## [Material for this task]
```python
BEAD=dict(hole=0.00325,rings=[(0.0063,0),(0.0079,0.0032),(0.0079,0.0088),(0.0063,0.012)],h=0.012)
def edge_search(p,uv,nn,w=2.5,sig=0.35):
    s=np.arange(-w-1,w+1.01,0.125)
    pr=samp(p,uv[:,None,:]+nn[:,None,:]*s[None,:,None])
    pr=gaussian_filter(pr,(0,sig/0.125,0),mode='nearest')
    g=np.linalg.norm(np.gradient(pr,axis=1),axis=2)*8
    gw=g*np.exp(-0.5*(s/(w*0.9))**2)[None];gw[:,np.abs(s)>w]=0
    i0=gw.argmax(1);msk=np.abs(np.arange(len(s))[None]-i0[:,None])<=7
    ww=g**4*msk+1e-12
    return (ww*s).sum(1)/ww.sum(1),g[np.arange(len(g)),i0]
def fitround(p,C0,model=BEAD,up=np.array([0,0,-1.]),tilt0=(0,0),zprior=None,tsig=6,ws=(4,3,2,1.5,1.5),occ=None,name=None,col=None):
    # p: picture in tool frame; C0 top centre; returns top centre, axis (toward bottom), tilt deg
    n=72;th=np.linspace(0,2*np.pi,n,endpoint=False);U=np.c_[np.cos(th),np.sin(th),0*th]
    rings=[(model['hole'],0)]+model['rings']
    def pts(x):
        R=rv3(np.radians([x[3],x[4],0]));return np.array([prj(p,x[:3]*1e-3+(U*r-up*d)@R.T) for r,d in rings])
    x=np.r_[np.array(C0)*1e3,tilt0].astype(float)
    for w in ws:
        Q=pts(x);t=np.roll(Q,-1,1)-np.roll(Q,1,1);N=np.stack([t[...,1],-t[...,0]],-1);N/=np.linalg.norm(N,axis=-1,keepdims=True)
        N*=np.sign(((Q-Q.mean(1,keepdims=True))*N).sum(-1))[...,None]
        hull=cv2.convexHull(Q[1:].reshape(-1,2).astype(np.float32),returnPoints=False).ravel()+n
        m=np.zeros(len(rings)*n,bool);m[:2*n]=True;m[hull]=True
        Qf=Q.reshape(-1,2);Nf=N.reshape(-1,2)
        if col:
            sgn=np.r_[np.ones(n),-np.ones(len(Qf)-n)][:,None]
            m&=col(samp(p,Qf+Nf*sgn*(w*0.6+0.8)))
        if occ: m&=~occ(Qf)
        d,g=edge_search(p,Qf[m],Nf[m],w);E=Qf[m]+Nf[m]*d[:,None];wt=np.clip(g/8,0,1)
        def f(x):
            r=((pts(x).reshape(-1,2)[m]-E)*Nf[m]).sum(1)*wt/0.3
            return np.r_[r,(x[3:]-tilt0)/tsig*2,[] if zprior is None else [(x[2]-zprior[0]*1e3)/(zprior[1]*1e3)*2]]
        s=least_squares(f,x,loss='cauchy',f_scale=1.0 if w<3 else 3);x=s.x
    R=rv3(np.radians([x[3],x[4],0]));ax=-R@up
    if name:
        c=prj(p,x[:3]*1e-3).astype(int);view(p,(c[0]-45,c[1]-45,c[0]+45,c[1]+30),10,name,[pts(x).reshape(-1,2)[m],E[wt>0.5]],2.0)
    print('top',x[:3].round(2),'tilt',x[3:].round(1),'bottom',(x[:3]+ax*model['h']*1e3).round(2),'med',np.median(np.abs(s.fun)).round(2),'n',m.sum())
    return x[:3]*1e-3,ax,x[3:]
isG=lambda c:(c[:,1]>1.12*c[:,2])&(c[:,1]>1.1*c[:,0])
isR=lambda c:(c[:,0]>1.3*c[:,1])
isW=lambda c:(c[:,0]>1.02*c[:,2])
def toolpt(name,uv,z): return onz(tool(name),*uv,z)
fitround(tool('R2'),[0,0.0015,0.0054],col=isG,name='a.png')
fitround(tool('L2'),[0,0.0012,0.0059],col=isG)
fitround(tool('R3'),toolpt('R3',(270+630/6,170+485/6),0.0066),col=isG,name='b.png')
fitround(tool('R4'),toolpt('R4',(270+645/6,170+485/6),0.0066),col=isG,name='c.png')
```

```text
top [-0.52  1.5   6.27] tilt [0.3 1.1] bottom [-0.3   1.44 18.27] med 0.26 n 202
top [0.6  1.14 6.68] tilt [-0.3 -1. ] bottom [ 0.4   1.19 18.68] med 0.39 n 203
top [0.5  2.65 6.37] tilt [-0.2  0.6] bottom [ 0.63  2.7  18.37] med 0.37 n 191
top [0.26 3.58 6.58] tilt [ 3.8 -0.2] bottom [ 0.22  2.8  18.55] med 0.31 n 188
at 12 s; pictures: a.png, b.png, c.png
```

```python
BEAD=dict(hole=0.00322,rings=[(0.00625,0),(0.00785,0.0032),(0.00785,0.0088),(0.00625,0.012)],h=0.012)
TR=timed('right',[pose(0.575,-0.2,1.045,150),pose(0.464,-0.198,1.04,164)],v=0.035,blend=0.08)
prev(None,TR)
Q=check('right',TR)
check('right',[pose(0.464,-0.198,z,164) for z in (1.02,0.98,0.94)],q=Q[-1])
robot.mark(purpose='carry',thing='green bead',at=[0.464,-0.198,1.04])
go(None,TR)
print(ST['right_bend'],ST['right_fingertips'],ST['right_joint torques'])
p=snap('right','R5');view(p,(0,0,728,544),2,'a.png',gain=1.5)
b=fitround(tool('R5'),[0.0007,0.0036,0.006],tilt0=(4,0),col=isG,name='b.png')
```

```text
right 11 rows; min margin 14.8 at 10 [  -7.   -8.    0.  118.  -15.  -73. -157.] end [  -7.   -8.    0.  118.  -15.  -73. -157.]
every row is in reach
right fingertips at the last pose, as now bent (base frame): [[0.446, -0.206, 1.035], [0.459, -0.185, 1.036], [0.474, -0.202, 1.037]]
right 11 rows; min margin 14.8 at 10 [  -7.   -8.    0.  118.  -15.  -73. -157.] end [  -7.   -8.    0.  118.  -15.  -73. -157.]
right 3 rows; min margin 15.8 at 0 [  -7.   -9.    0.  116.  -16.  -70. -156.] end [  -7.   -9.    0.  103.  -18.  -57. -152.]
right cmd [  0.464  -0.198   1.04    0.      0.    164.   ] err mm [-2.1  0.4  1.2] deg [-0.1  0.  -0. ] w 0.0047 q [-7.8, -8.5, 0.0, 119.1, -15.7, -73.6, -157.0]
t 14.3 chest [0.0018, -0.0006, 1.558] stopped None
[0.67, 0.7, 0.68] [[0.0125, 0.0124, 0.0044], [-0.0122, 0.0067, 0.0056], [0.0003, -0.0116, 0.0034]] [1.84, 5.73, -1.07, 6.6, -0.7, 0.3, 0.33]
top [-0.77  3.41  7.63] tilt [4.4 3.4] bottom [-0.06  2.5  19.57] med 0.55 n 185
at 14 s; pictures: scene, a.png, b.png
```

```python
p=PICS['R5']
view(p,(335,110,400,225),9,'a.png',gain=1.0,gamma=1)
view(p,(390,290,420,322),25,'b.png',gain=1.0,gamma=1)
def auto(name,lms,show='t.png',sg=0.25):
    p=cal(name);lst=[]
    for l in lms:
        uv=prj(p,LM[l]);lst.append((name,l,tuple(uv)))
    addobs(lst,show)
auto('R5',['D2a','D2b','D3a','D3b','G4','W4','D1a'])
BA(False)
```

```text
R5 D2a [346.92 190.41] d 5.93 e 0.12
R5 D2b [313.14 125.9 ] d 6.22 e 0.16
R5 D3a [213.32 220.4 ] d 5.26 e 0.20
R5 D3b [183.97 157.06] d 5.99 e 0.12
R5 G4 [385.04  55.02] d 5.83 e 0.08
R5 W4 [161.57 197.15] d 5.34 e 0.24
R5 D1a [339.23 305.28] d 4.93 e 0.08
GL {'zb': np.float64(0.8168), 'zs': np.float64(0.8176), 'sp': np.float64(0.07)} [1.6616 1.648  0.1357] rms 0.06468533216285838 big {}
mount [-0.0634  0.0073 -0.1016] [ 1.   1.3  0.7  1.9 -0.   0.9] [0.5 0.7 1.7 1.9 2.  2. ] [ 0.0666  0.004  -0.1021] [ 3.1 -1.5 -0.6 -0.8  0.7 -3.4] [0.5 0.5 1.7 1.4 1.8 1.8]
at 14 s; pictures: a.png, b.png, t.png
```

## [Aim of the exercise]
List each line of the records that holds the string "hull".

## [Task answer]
        hull=cv2.convexHull(Q[1:].reshape(-1,2).astype(np.float32),returnPoints=False).ravel()+n
        m=np.zeros(len(rings)*n,bool);m[:2*n]=True;m[hull]=True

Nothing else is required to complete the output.